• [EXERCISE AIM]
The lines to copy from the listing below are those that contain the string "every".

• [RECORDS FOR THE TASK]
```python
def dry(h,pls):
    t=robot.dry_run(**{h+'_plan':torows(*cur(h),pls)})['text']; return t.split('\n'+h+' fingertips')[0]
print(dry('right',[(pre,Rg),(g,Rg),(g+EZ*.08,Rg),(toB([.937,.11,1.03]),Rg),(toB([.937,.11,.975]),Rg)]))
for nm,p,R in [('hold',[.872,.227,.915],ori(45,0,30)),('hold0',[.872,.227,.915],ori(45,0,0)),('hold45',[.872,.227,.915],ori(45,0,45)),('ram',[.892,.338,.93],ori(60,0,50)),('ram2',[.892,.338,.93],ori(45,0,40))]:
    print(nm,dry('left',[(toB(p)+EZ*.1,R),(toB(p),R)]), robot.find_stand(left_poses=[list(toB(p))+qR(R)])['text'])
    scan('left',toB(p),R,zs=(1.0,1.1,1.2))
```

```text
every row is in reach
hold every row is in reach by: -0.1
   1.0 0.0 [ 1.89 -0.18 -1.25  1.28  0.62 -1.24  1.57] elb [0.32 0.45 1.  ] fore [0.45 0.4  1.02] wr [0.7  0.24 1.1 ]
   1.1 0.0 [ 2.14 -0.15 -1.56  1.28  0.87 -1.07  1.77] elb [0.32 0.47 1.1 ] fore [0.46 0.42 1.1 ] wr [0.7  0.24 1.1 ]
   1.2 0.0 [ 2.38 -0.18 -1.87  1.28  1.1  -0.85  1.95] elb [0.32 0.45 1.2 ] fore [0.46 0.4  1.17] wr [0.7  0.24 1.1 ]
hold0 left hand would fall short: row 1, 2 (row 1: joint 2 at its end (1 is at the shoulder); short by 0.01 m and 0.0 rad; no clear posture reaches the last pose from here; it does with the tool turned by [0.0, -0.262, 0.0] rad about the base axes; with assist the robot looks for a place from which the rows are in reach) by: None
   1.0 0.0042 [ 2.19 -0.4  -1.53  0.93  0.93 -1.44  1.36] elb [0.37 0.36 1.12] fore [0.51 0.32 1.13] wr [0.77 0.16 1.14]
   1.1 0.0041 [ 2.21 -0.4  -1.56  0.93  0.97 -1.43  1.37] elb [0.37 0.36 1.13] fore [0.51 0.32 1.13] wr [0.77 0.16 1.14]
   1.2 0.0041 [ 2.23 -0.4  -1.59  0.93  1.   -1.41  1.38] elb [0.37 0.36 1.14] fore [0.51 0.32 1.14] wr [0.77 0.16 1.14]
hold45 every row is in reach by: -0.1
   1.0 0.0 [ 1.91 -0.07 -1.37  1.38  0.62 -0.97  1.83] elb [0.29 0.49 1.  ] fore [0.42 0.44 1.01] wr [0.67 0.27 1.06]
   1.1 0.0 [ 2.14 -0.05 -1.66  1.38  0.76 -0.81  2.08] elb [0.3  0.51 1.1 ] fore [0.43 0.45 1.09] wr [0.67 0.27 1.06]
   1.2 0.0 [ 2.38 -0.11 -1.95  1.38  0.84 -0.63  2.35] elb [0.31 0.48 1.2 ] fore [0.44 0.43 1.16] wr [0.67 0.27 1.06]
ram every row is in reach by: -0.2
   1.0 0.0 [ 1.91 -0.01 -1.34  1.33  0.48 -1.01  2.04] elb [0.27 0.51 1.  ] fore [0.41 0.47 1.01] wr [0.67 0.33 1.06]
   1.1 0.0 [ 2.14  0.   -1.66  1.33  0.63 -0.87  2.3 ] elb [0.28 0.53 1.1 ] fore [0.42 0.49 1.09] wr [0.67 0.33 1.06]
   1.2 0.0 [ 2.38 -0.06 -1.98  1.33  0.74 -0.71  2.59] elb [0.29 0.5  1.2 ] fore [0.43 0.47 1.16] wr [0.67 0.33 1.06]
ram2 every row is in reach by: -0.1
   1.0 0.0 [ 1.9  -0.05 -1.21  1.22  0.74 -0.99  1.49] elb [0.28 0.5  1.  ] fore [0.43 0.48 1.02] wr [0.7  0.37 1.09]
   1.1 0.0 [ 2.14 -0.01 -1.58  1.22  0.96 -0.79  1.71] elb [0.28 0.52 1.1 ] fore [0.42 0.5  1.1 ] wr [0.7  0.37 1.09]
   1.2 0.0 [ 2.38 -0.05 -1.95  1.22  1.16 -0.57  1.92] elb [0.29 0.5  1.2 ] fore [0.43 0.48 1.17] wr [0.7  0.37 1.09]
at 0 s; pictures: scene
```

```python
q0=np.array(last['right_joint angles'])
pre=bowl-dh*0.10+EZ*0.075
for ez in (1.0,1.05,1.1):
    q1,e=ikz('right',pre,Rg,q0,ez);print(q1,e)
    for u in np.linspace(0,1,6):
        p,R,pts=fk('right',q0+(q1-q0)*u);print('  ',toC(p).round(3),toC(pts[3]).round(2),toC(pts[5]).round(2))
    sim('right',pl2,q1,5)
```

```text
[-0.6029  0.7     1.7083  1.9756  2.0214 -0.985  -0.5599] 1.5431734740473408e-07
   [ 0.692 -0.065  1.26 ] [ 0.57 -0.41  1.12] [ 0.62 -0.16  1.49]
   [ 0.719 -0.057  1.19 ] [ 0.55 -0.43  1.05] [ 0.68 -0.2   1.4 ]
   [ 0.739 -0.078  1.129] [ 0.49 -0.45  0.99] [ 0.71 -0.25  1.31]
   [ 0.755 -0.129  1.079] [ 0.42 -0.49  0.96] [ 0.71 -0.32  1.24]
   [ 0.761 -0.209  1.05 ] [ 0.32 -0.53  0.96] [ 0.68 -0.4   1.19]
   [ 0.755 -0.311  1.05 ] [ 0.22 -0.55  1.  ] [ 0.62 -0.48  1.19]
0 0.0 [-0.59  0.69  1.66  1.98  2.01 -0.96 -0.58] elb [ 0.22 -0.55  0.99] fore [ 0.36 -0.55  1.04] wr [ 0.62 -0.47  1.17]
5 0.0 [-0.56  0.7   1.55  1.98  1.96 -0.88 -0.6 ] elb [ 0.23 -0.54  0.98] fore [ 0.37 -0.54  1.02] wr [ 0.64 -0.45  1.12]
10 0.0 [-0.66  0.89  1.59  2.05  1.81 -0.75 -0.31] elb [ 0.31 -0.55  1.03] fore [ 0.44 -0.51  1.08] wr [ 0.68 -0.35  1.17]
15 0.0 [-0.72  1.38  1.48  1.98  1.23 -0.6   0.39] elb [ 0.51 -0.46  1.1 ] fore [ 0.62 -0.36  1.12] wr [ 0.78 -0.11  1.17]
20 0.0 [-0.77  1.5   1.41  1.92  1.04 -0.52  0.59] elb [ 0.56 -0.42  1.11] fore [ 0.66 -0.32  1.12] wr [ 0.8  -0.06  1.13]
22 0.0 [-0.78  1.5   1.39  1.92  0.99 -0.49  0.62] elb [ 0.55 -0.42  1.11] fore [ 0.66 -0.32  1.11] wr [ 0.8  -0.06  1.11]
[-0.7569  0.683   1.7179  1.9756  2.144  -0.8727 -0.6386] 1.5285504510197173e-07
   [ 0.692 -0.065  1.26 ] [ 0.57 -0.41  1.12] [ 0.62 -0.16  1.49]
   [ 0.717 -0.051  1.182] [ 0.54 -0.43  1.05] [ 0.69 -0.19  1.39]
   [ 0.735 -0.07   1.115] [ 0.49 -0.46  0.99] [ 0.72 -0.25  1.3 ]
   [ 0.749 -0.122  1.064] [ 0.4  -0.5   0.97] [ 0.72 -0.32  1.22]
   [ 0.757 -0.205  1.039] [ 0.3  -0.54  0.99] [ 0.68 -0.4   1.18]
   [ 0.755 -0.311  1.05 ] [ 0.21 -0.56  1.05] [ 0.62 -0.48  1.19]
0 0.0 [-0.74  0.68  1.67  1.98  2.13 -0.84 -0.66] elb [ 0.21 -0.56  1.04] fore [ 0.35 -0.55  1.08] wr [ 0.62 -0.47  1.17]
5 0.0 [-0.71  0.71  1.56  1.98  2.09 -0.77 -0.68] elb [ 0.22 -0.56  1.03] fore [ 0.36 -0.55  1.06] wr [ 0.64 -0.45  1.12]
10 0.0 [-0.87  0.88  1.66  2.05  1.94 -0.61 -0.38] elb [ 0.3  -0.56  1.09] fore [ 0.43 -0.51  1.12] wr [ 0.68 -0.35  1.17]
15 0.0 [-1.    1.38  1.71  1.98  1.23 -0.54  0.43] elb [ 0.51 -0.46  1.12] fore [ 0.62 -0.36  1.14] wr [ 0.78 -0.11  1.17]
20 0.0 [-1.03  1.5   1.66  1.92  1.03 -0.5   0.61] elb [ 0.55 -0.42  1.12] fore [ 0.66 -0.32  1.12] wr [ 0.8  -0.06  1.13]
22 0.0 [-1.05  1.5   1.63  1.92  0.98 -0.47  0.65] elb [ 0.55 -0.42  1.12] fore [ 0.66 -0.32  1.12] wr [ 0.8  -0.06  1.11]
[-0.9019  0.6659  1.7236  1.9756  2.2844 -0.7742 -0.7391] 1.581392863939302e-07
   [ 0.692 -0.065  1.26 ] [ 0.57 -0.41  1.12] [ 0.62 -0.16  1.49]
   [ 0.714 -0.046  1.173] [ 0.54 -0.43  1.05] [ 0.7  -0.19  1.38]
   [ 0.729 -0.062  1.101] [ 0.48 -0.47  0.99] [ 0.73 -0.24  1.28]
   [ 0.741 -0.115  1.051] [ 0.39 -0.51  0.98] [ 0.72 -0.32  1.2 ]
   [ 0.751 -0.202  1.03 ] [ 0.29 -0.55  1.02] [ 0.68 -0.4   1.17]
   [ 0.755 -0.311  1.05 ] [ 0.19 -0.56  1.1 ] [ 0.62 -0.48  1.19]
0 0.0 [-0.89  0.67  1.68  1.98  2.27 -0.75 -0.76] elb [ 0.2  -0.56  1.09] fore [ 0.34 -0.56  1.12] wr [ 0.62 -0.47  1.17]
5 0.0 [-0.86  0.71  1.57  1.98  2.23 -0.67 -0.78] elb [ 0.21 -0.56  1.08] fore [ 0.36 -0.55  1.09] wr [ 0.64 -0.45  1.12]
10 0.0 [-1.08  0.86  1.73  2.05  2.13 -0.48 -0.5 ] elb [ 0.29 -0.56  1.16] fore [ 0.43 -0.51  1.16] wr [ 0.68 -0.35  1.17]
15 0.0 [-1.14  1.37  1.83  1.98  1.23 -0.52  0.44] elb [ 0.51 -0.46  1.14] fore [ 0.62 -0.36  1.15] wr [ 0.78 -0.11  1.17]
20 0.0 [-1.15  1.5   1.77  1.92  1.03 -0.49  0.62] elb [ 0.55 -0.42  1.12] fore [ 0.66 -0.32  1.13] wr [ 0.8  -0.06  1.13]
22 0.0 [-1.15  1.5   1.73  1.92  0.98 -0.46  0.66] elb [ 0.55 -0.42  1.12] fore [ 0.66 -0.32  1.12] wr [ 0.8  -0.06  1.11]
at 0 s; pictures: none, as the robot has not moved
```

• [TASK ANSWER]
every row is in reach
hold every row is in reach by: -0.1
hold45 every row is in reach by: -0.1
ram every row is in reach by: -0.2
ram2 every row is in reach by: -0.1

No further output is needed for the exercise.